Versuch macht klug, sagt man. Es mag zynisch klingen, doch das gilt wohl auch für den Selbsttötungsversuch. Bei der zweitägigen Verhandlung in Karlsruhe zur Sterbehilfe hieß es, dass die meisten Menschen, die es probiert haben, es kein zweites Mal unternehmen. Andererseits: Die, die erfolgreich waren, kann keiner mehr befragen.

Fest steht, dass zwischen denen, die es erwägen, und denen, die sich das nie vorstellen können, tiefes Unverständnis besteht. Der Suizid trennt Menschen, stiftet Unruhe. Auch deshalb, weil alle, die es heute für sich ausschließen, einmal in die Situation kommen könnten, darüber nachzudenken. Vor allem, wenn aus ihrem Leben Leiden wird. Der Diskurs über den Suizid ist ein Diskurs über die Angst.

Der Konflikt über die Sterbehilfe, der in Karlsruhe anhand des strafrechtlichen Verbots der „geschäftsmäßigen“ Suizidassistenz erörtert wurde, ist keiner, der mit Rechthaben und einem Urteil gelöst wäre. Recht haben sie alle. Die Palliativmediziner, die sagen, dass sie den allermeisten Patienten den Todeswunsch wegtherapieren können. Die Ärzte und Sterbehelfer, die meinen, dass es dennoch einen Bedarf gibt. Die Vereine, die den Tod als Angebot für Mitglieder bereithalten, weil dies sonst keiner macht und es besser ist, als sich vom Balkon zu stürzen. Die Kirchen, die das Thema tabuisieren, weil menschliches Leben einen absoluten Wert hat. Die Philosophen und Literaten, die der Gedanke fasziniert, weil der Suizid gerade deshalb als Ausdruck vollkommener menschlicher Selbstermächtigung erscheint.
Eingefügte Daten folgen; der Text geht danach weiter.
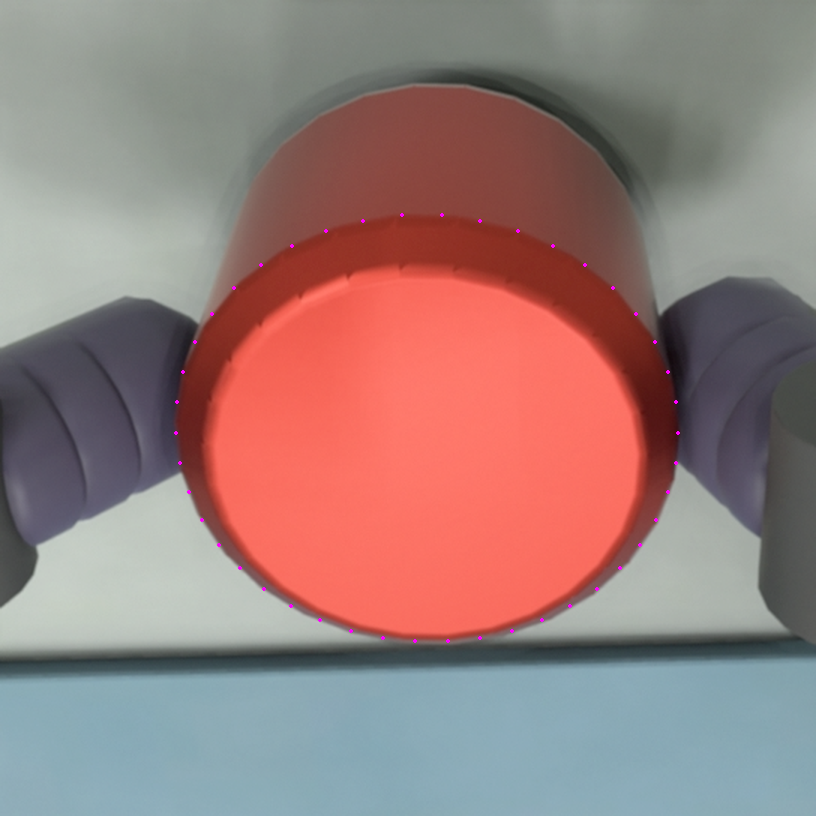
Dass dem Gesetzgeber in dieser Gemengelage nicht mehr einfällt, als ein Strafgesetz zu schaffen, ist ein Ausdruck von Hilflosigkeit. Um dem zweifelhaften Wirken von Sterbehilfevereinen zu begegnen, hätte womöglich ein Werbeverbot genügt. Nun deutet es sich an, dass das Bundesverfassungsgericht dorthin gelangt, wo das Bundesverwaltungsgericht längst ist, bei einem Grundrecht auf einen selbstbestimmten Tod. Die Leipziger Richter hatten entschieden, dass tödlich erkrankte Patienten bei starkem Leiden sogar einen Anspruch darauf haben können, dass ihnen der Staat Medikamente, also Gift, nicht länger verweigert.
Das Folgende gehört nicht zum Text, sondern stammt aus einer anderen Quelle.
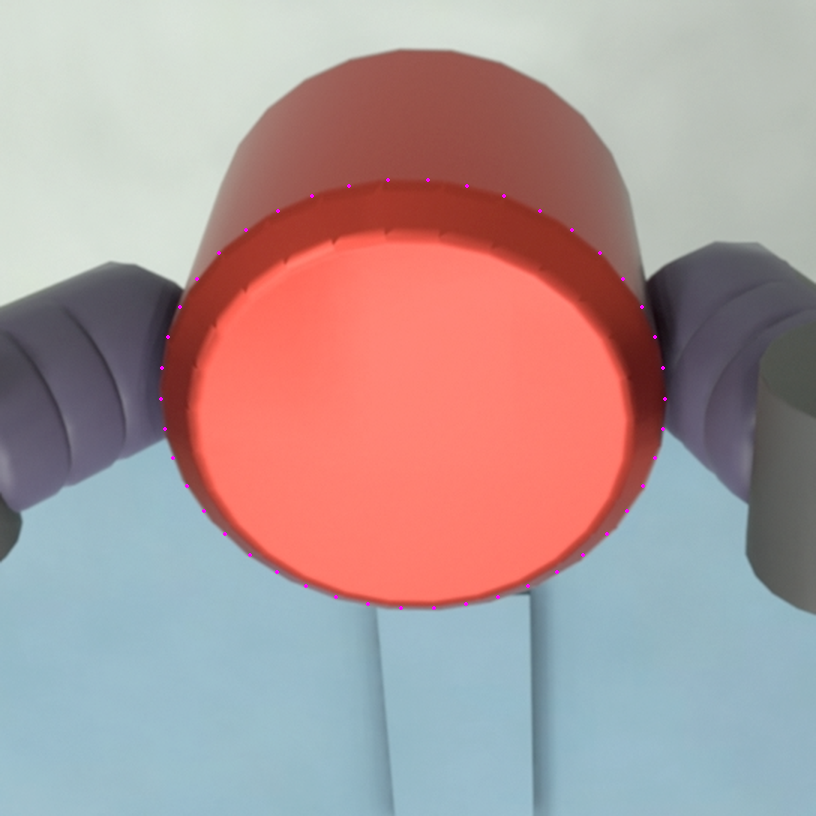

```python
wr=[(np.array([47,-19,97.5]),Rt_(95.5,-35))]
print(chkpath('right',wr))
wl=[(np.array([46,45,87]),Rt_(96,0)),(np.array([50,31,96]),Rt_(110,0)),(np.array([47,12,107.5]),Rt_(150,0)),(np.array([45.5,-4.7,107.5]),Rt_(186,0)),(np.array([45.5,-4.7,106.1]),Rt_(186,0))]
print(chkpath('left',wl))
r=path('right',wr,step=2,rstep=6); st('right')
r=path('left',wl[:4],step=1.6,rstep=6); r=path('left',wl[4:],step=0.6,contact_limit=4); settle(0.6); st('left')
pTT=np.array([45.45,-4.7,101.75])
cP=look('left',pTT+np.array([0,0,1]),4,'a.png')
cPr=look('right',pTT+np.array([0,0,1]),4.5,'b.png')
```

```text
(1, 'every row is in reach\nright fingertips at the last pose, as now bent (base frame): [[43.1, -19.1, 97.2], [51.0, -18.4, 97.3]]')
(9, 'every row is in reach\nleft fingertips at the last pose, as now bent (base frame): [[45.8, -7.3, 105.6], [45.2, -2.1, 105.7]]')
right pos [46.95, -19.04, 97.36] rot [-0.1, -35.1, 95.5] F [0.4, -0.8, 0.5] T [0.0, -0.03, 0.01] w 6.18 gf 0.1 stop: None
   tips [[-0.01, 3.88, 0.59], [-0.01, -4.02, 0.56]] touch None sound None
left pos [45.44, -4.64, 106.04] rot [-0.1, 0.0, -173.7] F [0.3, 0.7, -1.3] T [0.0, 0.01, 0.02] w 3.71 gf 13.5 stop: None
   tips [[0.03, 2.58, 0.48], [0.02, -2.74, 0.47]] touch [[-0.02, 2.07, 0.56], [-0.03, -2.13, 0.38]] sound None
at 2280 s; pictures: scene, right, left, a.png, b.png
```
Das Gesundheitsministerium lehnt dies mit zwei Argumenten ab, von denen sich eines, nämlich dass so etwas verfassungswidrig sei, mit einem Urteil des Karlsruher Gerichts erledigt haben könnte. Das zweite lautet: Wir können es nicht. Es kann keine Vorschriften geben, wie gestorben wird, und Behörden sind auch nicht in der Lage, darüber zu entscheiden. Die Sicherstellung der Patientenautonomie am Lebensende in den vergangenen Jahren hat gezeigt, dass dies Unsinn ist. Man kann Vorschriften schaffen, die Behörden vollziehen und über die Gerichte entscheiden. Das Leben ist verrechtlicht worden. Der Tod wird es auch.